Shawn C. Jeanes v. Allied Life Ins. Co.

CourtCourt of Appeals for the Eighth Circuit
DecidedAugust 23, 2002
Docket01-3443
StatusPublished

This text of Shawn C. Jeanes v. Allied Life Ins. Co. (Shawn C. Jeanes v. Allied Life Ins. Co.) is published on Counsel Stack Legal Research, covering Court of Appeals for the Eighth Circuit primary law. Counsel Stack provides free access to over 12 million legal documents including statutes, case law, regulations, and constitutions.

Bluebook
Shawn C. Jeanes v. Allied Life Ins. Co., (8th Cir. 2002).

Opinion

United States Court of Appeals FOR THE EIGHTH CIRCUIT ___________

No. 01-3443 ___________

Shawn C. Jeanes; Wayne Mains, * * Plaintiffs - Appellees, * * Appeal from the United States v. * District Court for the * Southern District of Iowa. ALLIED Life Insurance Company, * * Defendant - Appellant. * ___________

Submitted: May 14, 2002

Filed: August 23, 2002 ___________

Before BOWMAN, LOKEN and BYE, Circuit Judges. ___________

LOKEN, Circuit Judge.

Shawn C. Jeanes and Wayne Mains resigned as insurance agents and regional directors for ALLIED Life Insurance Company, an Iowa insurer. Jeanes and Mains then filed this diversity action, alleging they were forced to resign after discovering that ALLIED failed to tell them of an improper increase in the fees charged to universal life policyholders. A trial to the district court resulted in a judgment awarding Jeanes and Mains damages totaling more than $1.3 million on their claims of breach of contract and violation of the Iowa Wage Payment Collection Law. ALLIED appeals. The district court’s decision is reported at Jeanes v. Allied Life Ins. Co., 168 F. Supp. 2d 958 (S.D. Iowa 2001). Iowa law governs this diversity case. Under Iowa law, when a breach of contract claim has been tried to the court, the court’s findings are binding if supported by substantial evidence; our review is then limited to correcting errors of law. See Iowa R. App. P. 6.4, 6.14(6)(a) (Supp. 2002); Wolf v. DaCom, Inc., 499 N.W.2d 728, 730 (Iowa App. 1993). We review the evidence in the light most favorable to the trial court’s opinion, Van Oort Constr. Co. v. Nuckoll’s Concrete Serv., Inc., 599 N.W.2d 684, 689 (Iowa 1999), and the district court’s interpretation of state law de novo, Home Ins. Co. v. Aetna Ins. Co., 236 F.3d 927, 929 (8th Cir. 2001). In this case, we conclude that the district court erred in applying the doctrine of constructive discharge to appellees’ breach of contract damage claims, and in awarding prejudgment interest for the period prior to the assertion of plaintiffs’ Wage Payment Collection Law claims. Accordingly, we reverse in part and affirm in part.

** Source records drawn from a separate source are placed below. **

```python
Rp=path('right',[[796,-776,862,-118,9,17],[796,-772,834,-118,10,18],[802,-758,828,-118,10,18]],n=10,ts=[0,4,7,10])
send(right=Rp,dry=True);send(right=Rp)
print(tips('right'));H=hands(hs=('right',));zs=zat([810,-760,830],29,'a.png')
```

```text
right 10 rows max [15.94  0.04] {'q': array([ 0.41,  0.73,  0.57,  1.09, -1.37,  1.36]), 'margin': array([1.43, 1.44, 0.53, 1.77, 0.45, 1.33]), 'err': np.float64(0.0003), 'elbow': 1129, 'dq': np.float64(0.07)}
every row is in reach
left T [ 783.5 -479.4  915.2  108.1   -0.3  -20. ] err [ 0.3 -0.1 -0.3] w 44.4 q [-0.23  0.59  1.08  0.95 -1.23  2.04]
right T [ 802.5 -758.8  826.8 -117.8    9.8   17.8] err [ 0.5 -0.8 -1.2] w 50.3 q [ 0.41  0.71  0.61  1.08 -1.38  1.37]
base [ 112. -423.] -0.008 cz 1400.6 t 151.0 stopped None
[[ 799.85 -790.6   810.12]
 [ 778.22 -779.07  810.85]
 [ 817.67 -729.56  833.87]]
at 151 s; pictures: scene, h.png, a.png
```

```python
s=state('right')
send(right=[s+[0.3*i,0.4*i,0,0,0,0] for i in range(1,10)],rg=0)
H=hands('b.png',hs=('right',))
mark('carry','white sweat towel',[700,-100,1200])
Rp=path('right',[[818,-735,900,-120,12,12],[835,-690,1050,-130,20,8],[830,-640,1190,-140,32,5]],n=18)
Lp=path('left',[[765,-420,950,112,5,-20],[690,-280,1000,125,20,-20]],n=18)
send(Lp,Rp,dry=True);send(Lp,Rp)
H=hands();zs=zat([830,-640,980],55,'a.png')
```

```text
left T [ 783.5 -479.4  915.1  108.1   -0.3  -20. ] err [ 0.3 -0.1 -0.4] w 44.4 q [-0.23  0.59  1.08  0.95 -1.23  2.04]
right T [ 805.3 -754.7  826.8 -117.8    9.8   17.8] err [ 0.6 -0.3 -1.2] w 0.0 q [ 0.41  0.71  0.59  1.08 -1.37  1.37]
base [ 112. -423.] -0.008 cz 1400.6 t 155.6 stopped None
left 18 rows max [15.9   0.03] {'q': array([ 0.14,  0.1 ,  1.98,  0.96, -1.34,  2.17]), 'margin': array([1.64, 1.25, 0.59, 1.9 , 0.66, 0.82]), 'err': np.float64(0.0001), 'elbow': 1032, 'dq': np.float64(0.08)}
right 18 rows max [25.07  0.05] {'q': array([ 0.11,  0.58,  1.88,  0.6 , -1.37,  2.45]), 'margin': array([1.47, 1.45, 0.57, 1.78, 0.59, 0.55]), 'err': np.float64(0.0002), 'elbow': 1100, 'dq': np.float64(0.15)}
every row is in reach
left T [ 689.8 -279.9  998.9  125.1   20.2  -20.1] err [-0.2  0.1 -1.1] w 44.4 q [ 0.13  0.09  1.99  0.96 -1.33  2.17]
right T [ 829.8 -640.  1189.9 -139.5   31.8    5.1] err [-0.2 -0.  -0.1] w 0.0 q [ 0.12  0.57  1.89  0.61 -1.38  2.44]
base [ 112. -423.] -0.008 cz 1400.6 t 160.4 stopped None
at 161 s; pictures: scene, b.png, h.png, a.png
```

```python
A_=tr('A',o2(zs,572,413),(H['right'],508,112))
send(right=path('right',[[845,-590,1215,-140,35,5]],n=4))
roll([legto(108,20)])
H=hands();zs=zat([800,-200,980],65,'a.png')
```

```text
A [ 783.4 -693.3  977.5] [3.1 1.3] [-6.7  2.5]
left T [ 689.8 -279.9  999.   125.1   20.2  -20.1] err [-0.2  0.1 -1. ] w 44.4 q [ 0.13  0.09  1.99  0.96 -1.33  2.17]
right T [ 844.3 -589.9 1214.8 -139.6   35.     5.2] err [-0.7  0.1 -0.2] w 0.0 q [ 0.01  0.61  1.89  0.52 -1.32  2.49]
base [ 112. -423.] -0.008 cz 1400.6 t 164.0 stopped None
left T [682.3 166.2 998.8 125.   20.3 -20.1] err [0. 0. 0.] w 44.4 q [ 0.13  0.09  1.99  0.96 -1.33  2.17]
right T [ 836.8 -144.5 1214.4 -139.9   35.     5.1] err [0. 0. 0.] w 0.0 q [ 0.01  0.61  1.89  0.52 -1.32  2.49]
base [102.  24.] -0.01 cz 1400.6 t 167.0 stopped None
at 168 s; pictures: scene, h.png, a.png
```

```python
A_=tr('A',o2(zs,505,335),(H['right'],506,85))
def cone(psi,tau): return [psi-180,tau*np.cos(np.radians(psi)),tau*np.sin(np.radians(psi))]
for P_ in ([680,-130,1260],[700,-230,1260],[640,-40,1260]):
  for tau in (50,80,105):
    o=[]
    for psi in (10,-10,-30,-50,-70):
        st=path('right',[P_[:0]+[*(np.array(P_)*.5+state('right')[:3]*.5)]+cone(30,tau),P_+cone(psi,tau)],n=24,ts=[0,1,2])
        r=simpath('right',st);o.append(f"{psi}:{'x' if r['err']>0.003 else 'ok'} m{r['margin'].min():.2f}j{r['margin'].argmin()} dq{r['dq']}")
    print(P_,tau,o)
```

I. The Breach of Contract Claims.

In separate agency contracts, ALLIED appointed Jeanes and Mains as California-based independent agents authorized to solicit applications for ALLIED policies in their respective territories, and as regional directors (formerly called managing general agents) authorized to supervise and encourage life insurance sales by assigned ALLIED Property/Casualty agents. Jeanes and Mains received commissions on premiums paid on ALLIED policies issued through them, and override commissions on premiums paid on ALLIED policies issued through their assigned agents. At issue in this lawsuit is paragraph 3(b) of the agency contracts, which provided:

Good Faith: Both parties will, at all times, act in good faith when dealing with our policyholders and each other. You will not make any actions that suggest or encourage any policyholder to surrender or lapse any policy or to cease premium payments. Any such activity gives us [ALLIED] the right to terminate this Agreement for cause.

-2- In January 1994, ALLIED decided to increase by two percent the cost-of- insurance (COI) fees charged on outstanding universal life policies. After the increase was implemented in September, ALLIED charged COI fees at the new rate as each policy reached its anniversary date. The increased fee was not discernible on the policies’ annual statements, and ALLIED did not otherwise disclose the increase to its universal life policyholders. During a February 1995 meeting, ALLIED informed regional directors of the fee increase but did not explain the reason for the increase. In response to concerns that the fee increase might be invalid, ALLIED discontinued collecting it in April 1995 and eventually rolled back the additional charges by increasing the interest paid to policyholders on the affected policies.

In June 1997, Jeanes and Mains were told by another ALLIED regional director that the two percent COI fee increase had been imposed to maximize executive bonuses. After contacting an attorney handling a class action lawsuit against another life insurer, they resigned as ALLIED agents and regional directors on January 9, 1998, expressing concern that “unresolved issues” and “Senior Management’s standards for operation” could jeopardize their integrity as agents and their relationships with clients and other agents. This lawsuit followed. Following a bench trial, the district court ruled in favor of Jeanes and Mains on their breach of contract claims and awarded damages of $1,164,663.25 on those claims.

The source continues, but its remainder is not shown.